Still, I believe covered call ETFs have a legitimate role as a portfolio income supplement — emphasis on supplement, not core holding. The key is position sizing and total return discipline.

If you’re considering NVDY, I hope this transparent look at the numbers helps you make a more informed decision. Feel free to drop questions in the comments. Thanks for reading.

What is NVDY ETF?

NVDY is a YieldMax covered call ETF based on NVIDIA (NVDA). It uses a synthetic covered call strategy to generate high monthly dividend income while maintaining indirect exposure to NVIDIA's stock price.

Can I just collect dividends without worrying about principal?

No.

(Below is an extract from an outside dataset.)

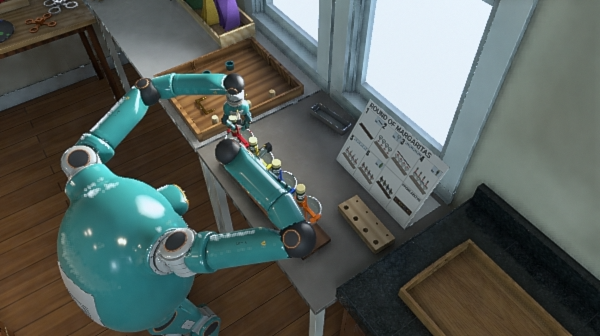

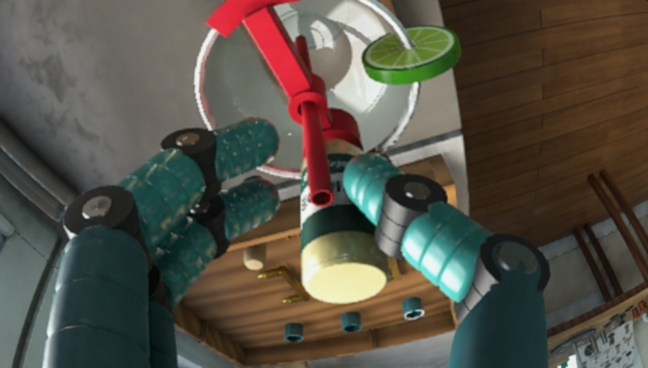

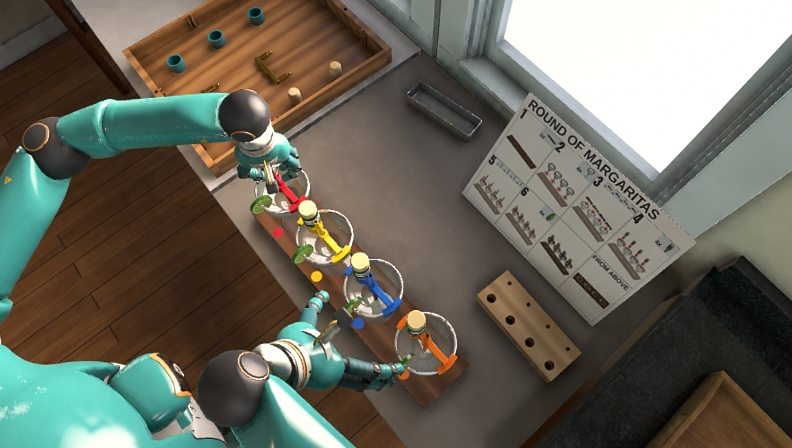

Covered call ETFs like NVDY can see their NAV (net asset value) decline over time. While dividends may look impressive, you need to account for NAV erosion to calculate your true total return.

What's a reasonable portfolio allocation for NVDY?

I'd recommend keeping NVDY to 5~15% of your total portfolio. High dividends are tempting, but the volatility and NAV risk of covered call ETFs make overconcentration dangerous.